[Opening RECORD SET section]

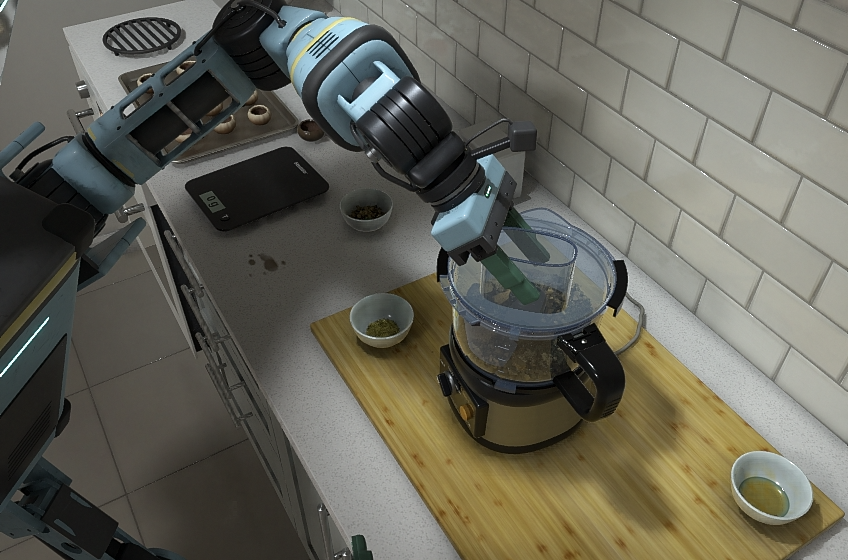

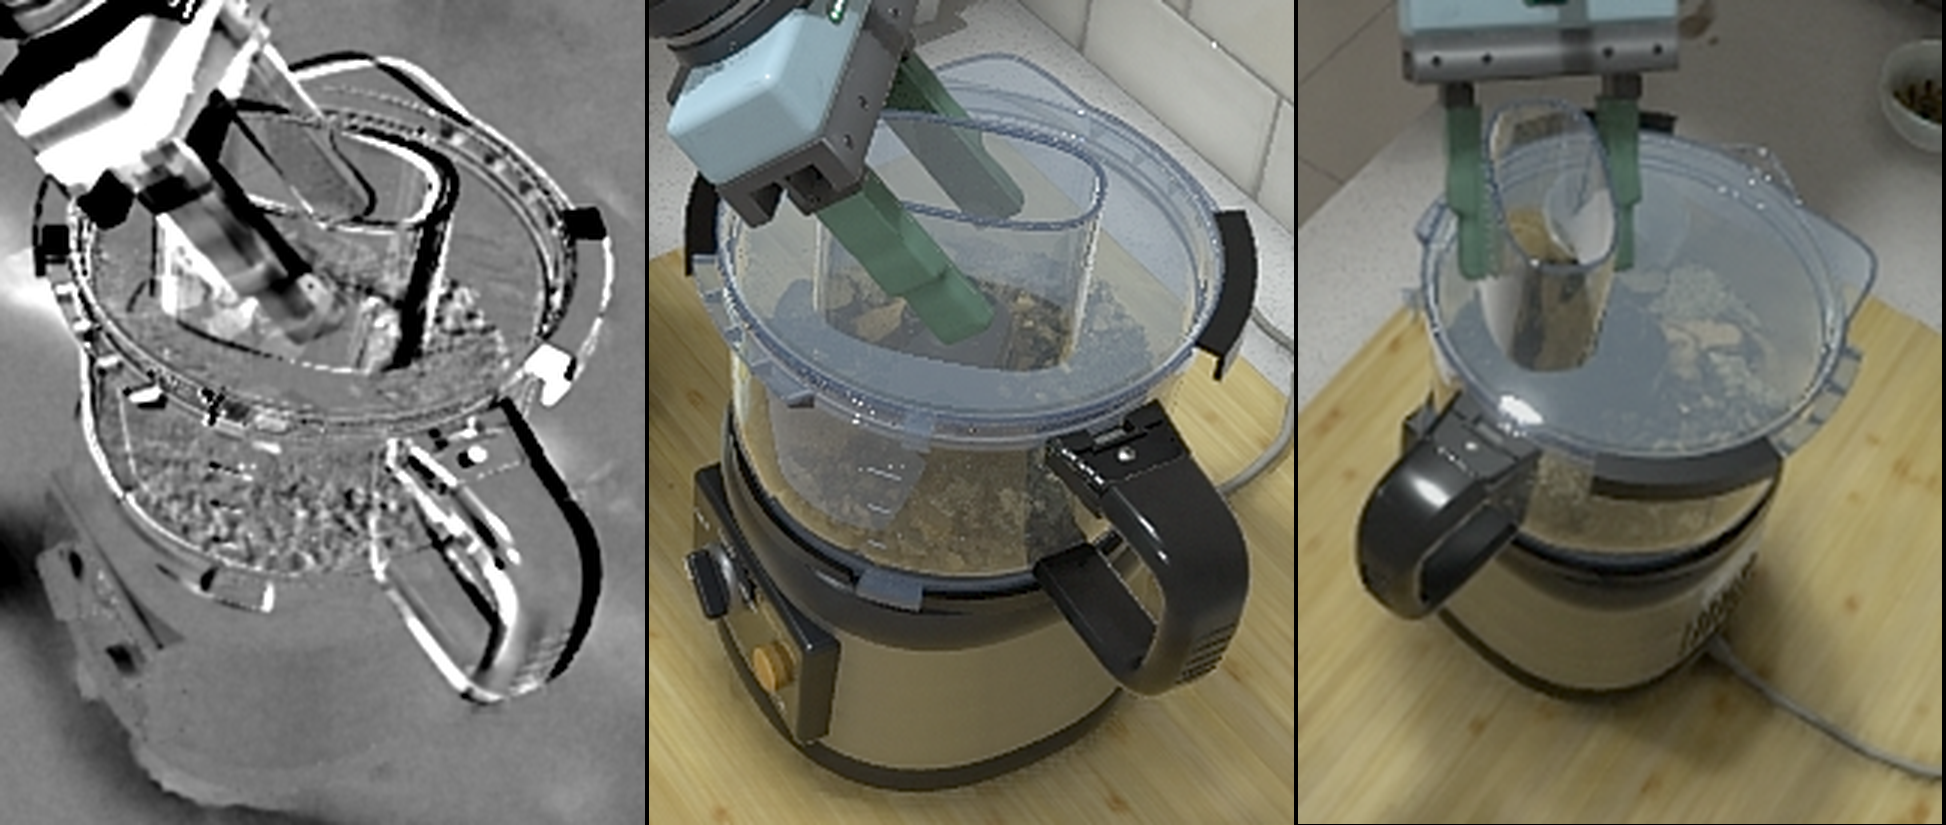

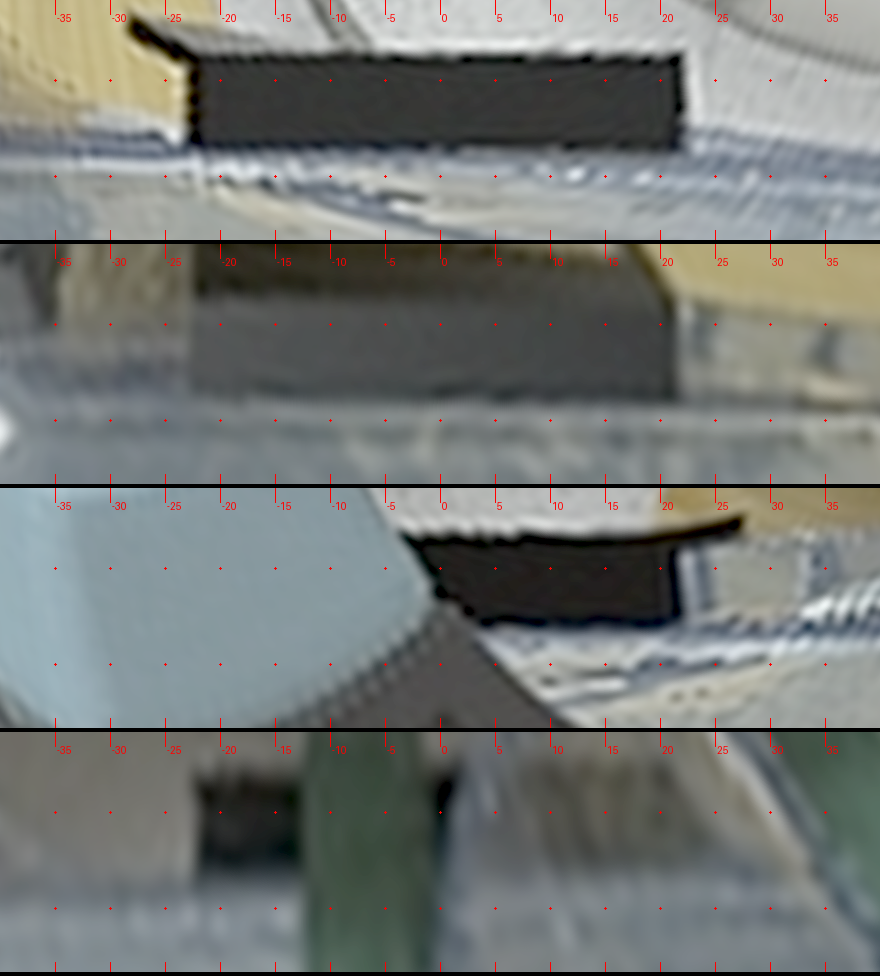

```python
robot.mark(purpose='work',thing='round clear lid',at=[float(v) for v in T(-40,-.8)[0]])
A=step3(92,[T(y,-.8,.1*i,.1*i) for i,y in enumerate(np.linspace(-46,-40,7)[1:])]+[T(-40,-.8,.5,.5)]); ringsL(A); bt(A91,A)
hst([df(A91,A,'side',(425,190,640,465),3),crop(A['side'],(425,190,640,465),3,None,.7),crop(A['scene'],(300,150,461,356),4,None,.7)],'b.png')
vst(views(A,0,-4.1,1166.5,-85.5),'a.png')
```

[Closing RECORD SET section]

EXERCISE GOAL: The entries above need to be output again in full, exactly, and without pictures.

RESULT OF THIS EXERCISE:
```python
robot.mark(purpose='work',thing='round clear lid',at=[float(v) for v in T(-40,-.8)[0]])
A=step3(92,[T(y,-.8,.1*i,.1*i) for i,y in enumerate(np.linspace(-46,-40,7)[1:])]+[T(-40,-.8,.5,.5)]); ringsL(A); bt(A91,A)
hst([df(A91,A,'side',(425,190,640,465),3),crop(A['side'],(425,190,640,465),3,None,.7),crop(A['scene'],(300,150,461,356),4,None,.7)],'b.png')
vst(views(A,0,-4.1,1166.5,-85.5),'a.png')
```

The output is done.